Email Print Share

Research News

Red seaweeds, including those in sushi, thrive despite ancestor's loss of genes

Study may spawn ways to genetically alter red algae

Red seaweed

Red seaweed growing along the coast of South Korea.


October 31, 2019

You'd think that losing 25 percent of your genes would be a big problem for survival. But not for red algae, including the seaweed used to wrap sushi.

Red algae include phytoplankton and seaweeds, also known as macroalgae. Some red seaweeds are major crops in Japan, Korea and China, where they serve as sushi wrap, among other uses. Red seaweeds are also used as food thickeners and emulsifiers and in molecular biology experiments.

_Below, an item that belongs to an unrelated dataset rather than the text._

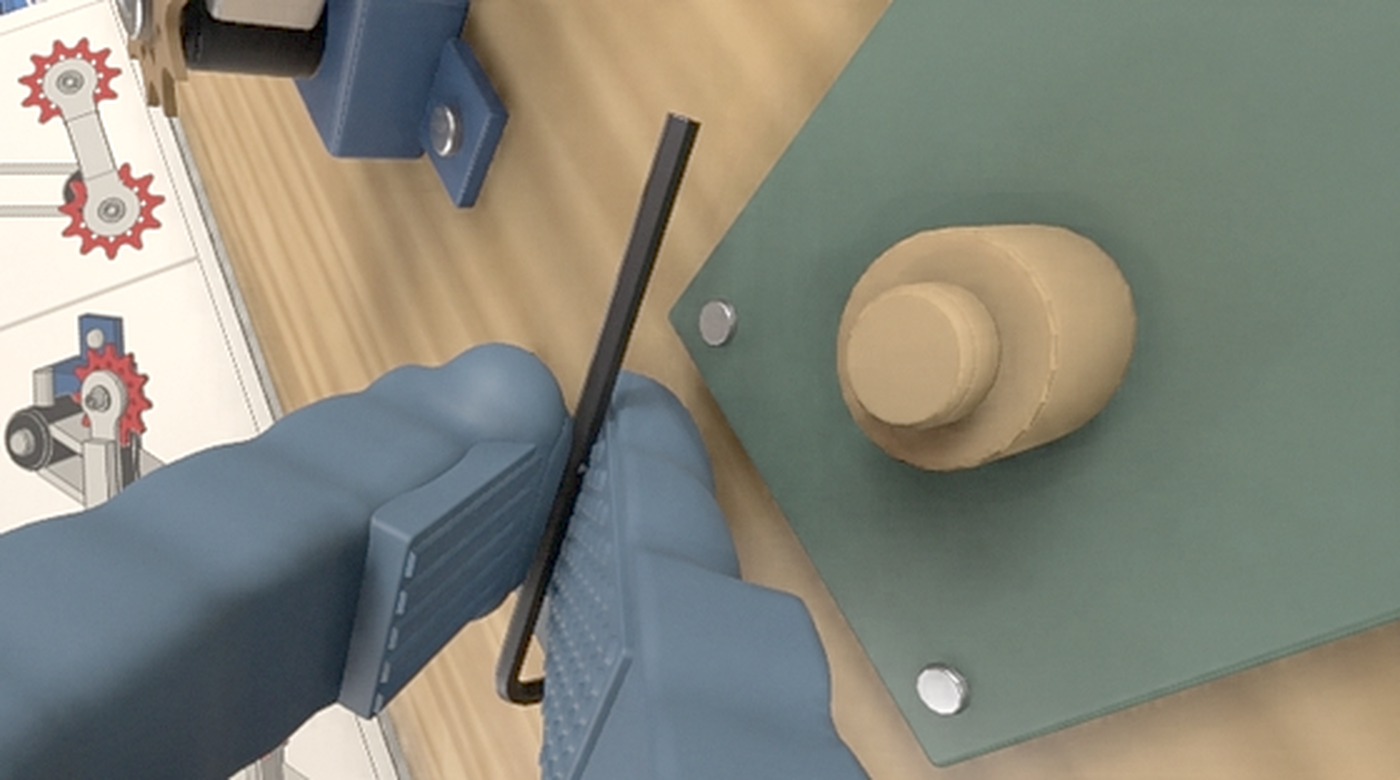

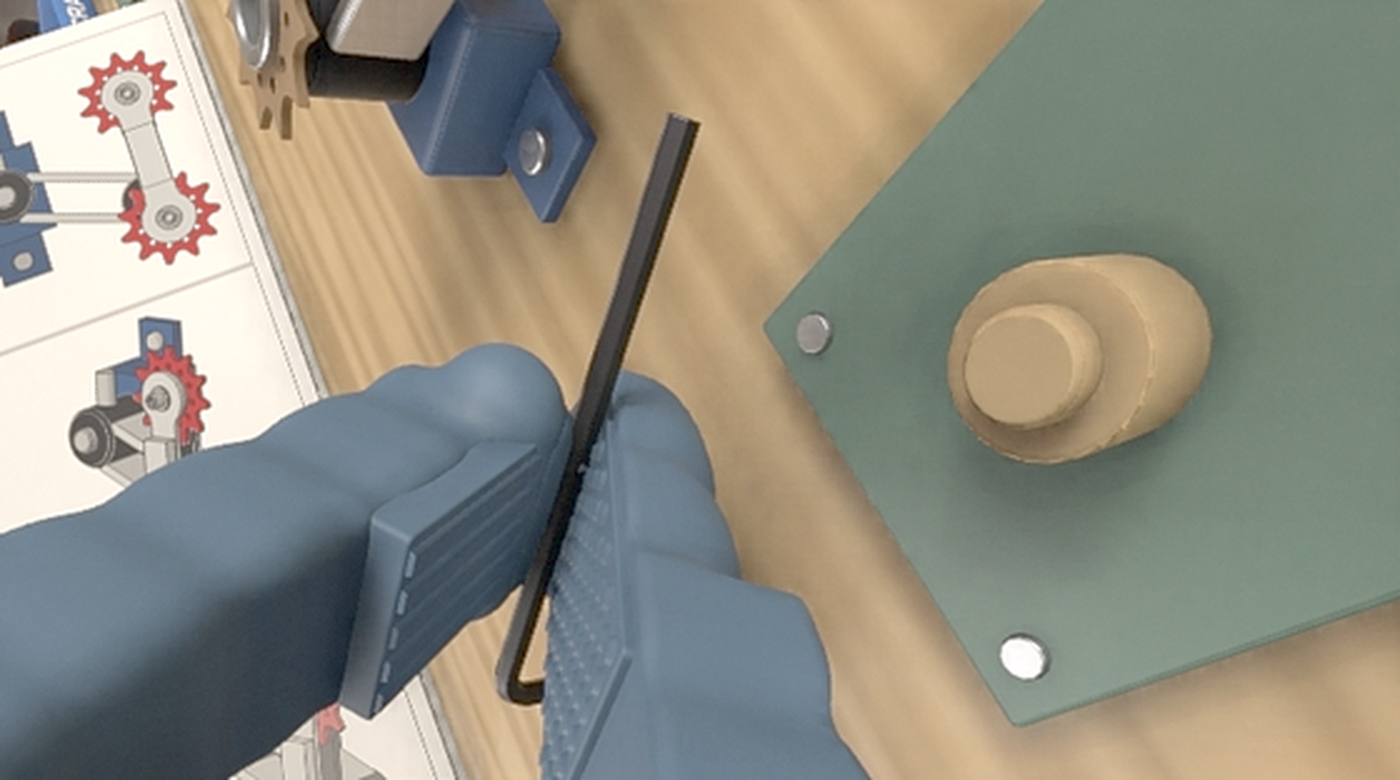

An ancestor of red algae lost about a quarter of its genes roughly one billion years ago, but the algae still became dominant in coastal areas around the world, according to NSF-funded Rutgers University biologist Debashish Bhattacharya, who co-authored a study in the journal Nature Communications.

The research may help in the creation of genetically altered seaweeds that could be used as crops, assist in predicting the spread of seaweed pests, and – as climate warms and pollution possibly increases – control invasive seaweeds that blanket shorelines.

Scientists believe the 25 percent loss in genetic material resulted from adaptation by the red algae's ancestor to an extreme environment such as a hot spring or low-nutrient habitat. How did the algae manage to escape these challenging conditions?

"It is a story akin to the phoenix rising from the ashes, and the study answers an important question in evolution," said Bhattacharya. "This lineage has an amazing evolutionary history and the algae now thrive in a much more diverse environment than hot springs."

Added Dan Thornhill, a program director in NSF's Division of Ocean Sciences, which funded the research, "It's surprising that a major group of marine algae succeeded after losing much of its genetic inventory. This study uncovered fascinating mechanisms, including genetic duplications and acquisition of genes from other organisms, that enabled red algae to radiate throughout the world's oceans."